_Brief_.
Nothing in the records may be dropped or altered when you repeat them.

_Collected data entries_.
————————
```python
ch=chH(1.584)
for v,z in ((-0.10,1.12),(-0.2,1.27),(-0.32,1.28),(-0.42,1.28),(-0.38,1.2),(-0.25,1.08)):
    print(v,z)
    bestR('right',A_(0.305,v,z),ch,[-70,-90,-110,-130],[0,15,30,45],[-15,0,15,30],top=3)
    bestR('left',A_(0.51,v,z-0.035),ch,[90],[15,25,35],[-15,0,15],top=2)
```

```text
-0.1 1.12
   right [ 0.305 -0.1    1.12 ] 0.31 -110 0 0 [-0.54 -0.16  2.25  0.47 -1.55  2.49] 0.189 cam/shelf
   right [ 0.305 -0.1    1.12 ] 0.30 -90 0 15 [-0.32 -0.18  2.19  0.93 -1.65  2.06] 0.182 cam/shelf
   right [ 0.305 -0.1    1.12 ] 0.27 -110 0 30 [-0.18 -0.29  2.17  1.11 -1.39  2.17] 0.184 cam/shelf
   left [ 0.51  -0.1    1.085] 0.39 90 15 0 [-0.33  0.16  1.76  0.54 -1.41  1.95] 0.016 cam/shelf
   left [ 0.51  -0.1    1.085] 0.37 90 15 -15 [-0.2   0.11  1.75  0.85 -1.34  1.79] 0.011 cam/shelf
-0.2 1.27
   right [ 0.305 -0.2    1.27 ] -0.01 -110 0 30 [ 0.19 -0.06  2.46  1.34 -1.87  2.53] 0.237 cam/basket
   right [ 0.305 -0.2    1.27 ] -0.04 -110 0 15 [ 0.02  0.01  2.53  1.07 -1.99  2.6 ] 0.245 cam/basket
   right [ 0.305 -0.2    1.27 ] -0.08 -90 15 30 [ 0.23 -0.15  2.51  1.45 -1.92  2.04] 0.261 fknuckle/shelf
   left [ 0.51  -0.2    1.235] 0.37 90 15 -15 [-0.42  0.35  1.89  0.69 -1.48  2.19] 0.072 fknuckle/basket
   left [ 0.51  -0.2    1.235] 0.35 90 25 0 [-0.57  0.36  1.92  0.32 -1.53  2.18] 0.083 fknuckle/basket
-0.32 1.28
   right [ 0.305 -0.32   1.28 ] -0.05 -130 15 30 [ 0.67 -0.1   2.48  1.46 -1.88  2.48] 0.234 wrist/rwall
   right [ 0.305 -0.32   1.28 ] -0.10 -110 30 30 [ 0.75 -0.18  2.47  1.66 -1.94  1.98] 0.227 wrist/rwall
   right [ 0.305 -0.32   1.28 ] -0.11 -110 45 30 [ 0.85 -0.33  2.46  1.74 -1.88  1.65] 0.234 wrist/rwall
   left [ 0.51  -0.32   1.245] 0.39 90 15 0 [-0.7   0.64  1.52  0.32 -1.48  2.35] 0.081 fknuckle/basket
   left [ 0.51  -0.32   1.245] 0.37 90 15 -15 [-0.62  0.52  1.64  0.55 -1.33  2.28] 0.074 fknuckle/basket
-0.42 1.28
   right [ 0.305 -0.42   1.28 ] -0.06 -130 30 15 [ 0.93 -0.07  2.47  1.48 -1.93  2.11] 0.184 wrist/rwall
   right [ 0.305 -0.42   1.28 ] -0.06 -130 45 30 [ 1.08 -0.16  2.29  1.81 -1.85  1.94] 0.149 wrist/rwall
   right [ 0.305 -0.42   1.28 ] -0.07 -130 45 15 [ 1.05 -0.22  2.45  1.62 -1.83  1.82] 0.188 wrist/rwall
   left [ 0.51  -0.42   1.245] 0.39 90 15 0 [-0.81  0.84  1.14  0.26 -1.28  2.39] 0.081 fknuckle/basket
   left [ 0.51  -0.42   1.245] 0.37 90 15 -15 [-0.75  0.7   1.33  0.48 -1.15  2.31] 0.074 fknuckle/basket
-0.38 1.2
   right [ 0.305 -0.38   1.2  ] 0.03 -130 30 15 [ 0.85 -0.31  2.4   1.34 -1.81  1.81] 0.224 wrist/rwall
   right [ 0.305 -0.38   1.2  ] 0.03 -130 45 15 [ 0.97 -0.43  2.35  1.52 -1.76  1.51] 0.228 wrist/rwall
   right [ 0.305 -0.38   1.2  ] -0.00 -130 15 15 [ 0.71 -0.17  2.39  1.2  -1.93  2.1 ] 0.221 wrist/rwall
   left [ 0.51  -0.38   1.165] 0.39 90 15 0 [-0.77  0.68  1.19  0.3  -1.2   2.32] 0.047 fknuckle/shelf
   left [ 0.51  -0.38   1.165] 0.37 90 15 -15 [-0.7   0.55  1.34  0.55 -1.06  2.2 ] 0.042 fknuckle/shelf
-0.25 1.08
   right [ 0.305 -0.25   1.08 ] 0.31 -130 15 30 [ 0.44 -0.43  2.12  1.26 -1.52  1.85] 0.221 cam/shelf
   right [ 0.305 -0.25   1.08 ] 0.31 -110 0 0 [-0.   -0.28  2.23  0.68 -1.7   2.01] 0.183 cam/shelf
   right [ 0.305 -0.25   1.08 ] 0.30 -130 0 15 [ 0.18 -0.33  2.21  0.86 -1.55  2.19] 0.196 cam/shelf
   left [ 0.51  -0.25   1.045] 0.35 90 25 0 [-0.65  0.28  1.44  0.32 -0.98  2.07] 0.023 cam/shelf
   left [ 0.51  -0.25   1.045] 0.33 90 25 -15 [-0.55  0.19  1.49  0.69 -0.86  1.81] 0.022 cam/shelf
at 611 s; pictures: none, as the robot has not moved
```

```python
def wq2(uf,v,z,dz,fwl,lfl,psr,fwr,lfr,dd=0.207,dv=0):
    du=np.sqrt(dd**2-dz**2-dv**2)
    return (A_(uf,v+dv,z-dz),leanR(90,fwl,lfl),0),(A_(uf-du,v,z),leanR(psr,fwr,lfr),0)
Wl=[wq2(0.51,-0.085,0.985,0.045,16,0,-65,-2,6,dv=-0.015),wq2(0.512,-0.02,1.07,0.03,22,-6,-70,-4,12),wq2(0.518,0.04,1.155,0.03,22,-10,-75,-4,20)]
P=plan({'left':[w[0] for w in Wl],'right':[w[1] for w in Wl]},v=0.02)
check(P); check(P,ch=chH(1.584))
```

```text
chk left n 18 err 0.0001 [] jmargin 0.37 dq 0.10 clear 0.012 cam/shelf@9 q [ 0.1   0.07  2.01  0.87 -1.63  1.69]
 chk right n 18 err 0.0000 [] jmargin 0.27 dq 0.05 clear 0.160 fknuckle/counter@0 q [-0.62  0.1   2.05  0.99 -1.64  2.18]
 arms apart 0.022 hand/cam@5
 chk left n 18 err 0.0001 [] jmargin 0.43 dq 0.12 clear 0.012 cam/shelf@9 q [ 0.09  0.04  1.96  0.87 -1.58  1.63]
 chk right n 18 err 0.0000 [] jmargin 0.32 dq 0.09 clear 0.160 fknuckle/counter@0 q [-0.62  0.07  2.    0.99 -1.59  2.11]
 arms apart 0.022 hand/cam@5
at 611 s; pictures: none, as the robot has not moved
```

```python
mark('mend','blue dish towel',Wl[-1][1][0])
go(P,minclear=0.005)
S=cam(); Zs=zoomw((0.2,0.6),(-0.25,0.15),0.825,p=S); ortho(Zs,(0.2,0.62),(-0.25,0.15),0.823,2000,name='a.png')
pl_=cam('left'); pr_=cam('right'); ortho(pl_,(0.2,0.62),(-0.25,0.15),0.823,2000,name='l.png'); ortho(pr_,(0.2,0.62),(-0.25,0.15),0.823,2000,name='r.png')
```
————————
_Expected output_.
```python
ch=chH(1.584)
for v,z in ((-0.10,1.12),(-0.2,1.27),(-0.32,1.28),(-0.42,1.28),(-0.38,1.2),(-0.25,1.08)):
    print(v,z)
    bestR('right',A_(0.305,v,z),ch,[-70,-90,-110,-130],[0,15,30,45],[-15,0,15,30],top=3)
    bestR('left',A_(0.51,v,z-0.035),ch,[90],[15,25,35],[-15,0,15],top=2)
```

```text
-0.1 1.12
   right [ 0.305 -0.1    1.12 ] 0.31 -110 0 0 [-0.54 -0.16  2.25  0.47 -1.55  2.49] 0.189 cam/shelf
   right [ 0.305 -0.1    1.12 ] 0.30 -90 0 15 [-0.32 -0.18  2.19  0.93 -1.65  2.06] 0.182 cam/shelf
   right [ 0.305 -0.1    1.12 ] 0.27 -110 0 30 [-0.18 -0.29  2.17  1.11 -1.39  2.17] 0.184 cam/shelf
   left [ 0.51  -0.1    1.085] 0.39 90 15 0 [-0.33  0.16  1.76  0.54 -1.41  1.95] 0.016 cam/shelf
   left [ 0.51  -0.1    1.085] 0.37 90 15 -15 [-0.2   0.11  1.75  0.85 -1.34  1.79] 0.011 cam/shelf
-0.2 1.27
   right [ 0.305 -0.2    1.27 ] -0.01 -110 0 30 [ 0.19 -0.06  2.46  1.34 -1.87  2.53] 0.237 cam/basket
   right [ 0.305 -0.2    1.27 ] -0.04 -110 0 15 [ 0.02  0.01  2.53  1.07 -1.99  2.6 ] 0.245 cam/basket
   right [ 0.305 -0.2    1.27 ] -0.08 -90 15 30 [ 0.23 -0.15  2.51  1.45 -1.92  2.04] 0.261 fknuckle/shelf
   left [ 0.51  -0.2    1.235] 0.37 90 15 -15 [-0.42  0.35  1.89  0.69 -1.48  2.19] 0.072 fknuckle/basket
   left [ 0.51  -0.2    1.235] 0.35 90 25 0 [-0.57  0.36  1.92  0.32 -1.53  2.18] 0.083 fknuckle/basket
-0.32 1.28
   right [ 0.305 -0.32   1.28 ] -0.05 -130 15 30 [ 0.67 -0.1   2.48  1.46 -1.88  2.48] 0.234 wrist/rwall
   right [ 0.305 -0.32   1.28 ] -0.10 -110 30 30 [ 0.75 -0.18  2.47  1.66 -1.94  1.98] 0.227 wrist/rwall
   right [ 0.305 -0.32   1.28 ] -0.11 -110 45 30 [ 0.85 -0.33  2.46  1.74 -1.88  1.65] 0.234 wrist/rwall
   left [ 0.51  -0.32   1.245] 0.39 90 15 0 [-0.7   0.64  1.52  0.32 -1.48  2.35] 0.081 fknuckle/basket
   left [ 0.51  -0.32   1.245] 0.37 90 15 -15 [-0.62  0.52  1.64  0.55 -1.33  2.28] 0.074 fknuckle/basket
-0.42 1.28
   right [ 0.305 -0.42   1.28 ] -0.06 -130 30 15 [ 0.93 -0.07  2.47  1.48 -1.93  2.11] 0.184 wrist/rwall
   right [ 0.305 -0.42   1.28 ] -0.06 -130 45 30 [ 1.08 -0.16  2.29  1.81 -1.85  1.94] 0.149 wrist/rwall
   right [ 0.305 -0.42   1.28 ] -0.07 -130 45 15 [ 1.05 -0.22  2.45  1.62 -1.83  1.82] 0.188 wrist/rwall
   left [ 0.51  -0.42   1.245] 0.39 90 15 0 [-0.81  0.84  1.14  0.26 -1.28  2.39] 0.081 fknuckle/basket
   left [ 0.51  -0.42   1.245] 0.37 90 15 -15 [-0.75  0.7   1.33  0.48 -1.15  2.31] 0.074 fknuckle/basket
-0.38 1.2
   right [ 0.305 -0.38   1.2  ] 0.03 -130 30 15 [ 0.85 -0.31  2.4   1.34 -1.81  1.81] 0.224 wrist/rwall
   right [ 0.305 -0.38   1.2  ] 0.03 -130 45 15 [ 0.97 -0.43  2.35  1.52 -1.76  1.51] 0.228 wrist/rwall
   right [ 0.305 -0.38   1.2  ] -0.00 -130 15 15 [ 0.71 -0.17  2.39  1.2  -1.93  2.1 ] 0.221 wrist/rwall
   left [ 0.51  -0.38   1.165] 0.39 90 15 0 [-0.77  0.68  1.19  0.3  -1.2   2.32] 0.047 fknuckle/shelf
   left [ 0.51  -0.38   1.165] 0.37 90 15 -15 [-0.7   0.55  1.34  0.55 -1.06  2.2 ] 0.042 fknuckle/shelf
-0.25 1.08
   right [ 0.305 -0.25   1.08 ] 0.31 -130 15 30 [ 0.44 -0.43  2.12  1.26 -1.52  1.85] 0.221 cam/shelf
   right [ 0.305 -0.25   1.08 ] 0.31 -110 0 0 [-0.   -0.28  2.23  0.68 -1.7   2.01] 0.183 cam/shelf
   right [ 0.305 -0.25   1.08 ] 0.30 -130 0 15 [ 0.18 -0.33  2.21  0.86 -1.55  2.19] 0.196 cam/shelf
   left [ 0.51  -0.25   1.045] 0.35 90 25 0 [-0.65  0.28  1.44  0.32 -0.98  2.07] 0.023 cam/shelf
   left [ 0.51  -0.25   1.045] 0.33 90 25 -15 [-0.55  0.19  1.49  0.69 -0.86  1.81] 0.022 cam/shelf
at 611 s; pictures: none, as the robot has not moved
```

```python
def wq2(uf,v,z,dz,fwl,lfl,psr,fwr,lfr,dd=0.207,dv=0):
    du=np.sqrt(dd**2-dz**2-dv**2)
    return (A_(uf,v+dv,z-dz),leanR(90,fwl,lfl),0),(A_(uf-du,v,z),leanR(psr,fwr,lfr),0)
Wl=[wq2(0.51,-0.085,0.985,0.045,16,0,-65,-2,6,dv=-0.015),wq2(0.512,-0.02,1.07,0.03,22,-6,-70,-4,12),wq2(0.518,0.04,1.155,0.03,22,-10,-75,-4,20)]
P=plan({'left':[w[0] for w in Wl],'right':[w[1] for w in Wl]},v=0.02)
check(P); check(P,ch=chH(1.584))
```

```text
chk left n 18 err 0.0001 [] jmargin 0.37 dq 0.10 clear 0.012 cam/shelf@9 q [ 0.1   0.07  2.01  0.87 -1.63  1.69]
 chk right n 18 err 0.0000 [] jmargin 0.27 dq 0.05 clear 0.160 fknuckle/counter@0 q [-0.62  0.1   2.05  0.99 -1.64  2.18]
 arms apart 0.022 hand/cam@5
 chk left n 18 err 0.0001 [] jmargin 0.43 dq 0.12 clear 0.012 cam/shelf@9 q [ 0.09  0.04  1.96  0.87 -1.58  1.63]
 chk right n 18 err 0.0000 [] jmargin 0.32 dq 0.09 clear 0.160 fknuckle/counter@0 q [-0.62  0.07  2.    0.99 -1.59  2.11]
 arms apart 0.022 hand/cam@5
at 611 s; pictures: none, as the robot has not moved
```

```python
mark('mend','blue dish towel',Wl[-1][1][0])
go(P,minclear=0.005)
S=cam(); Zs=zoomw((0.2,0.6),(-0.25,0.15),0.825,p=S); ortho(Zs,(0.2,0.62),(-0.25,0.15),0.823,2000,name='a.png')
pl_=cam('left'); pr_=cam('right'); ortho(pl_,(0.2,0.62),(-0.25,0.15),0.823,2000,name='l.png'); ortho(pr_,(0.2,0.62),(-0.25,0.15),0.823,2000,name='r.png')
```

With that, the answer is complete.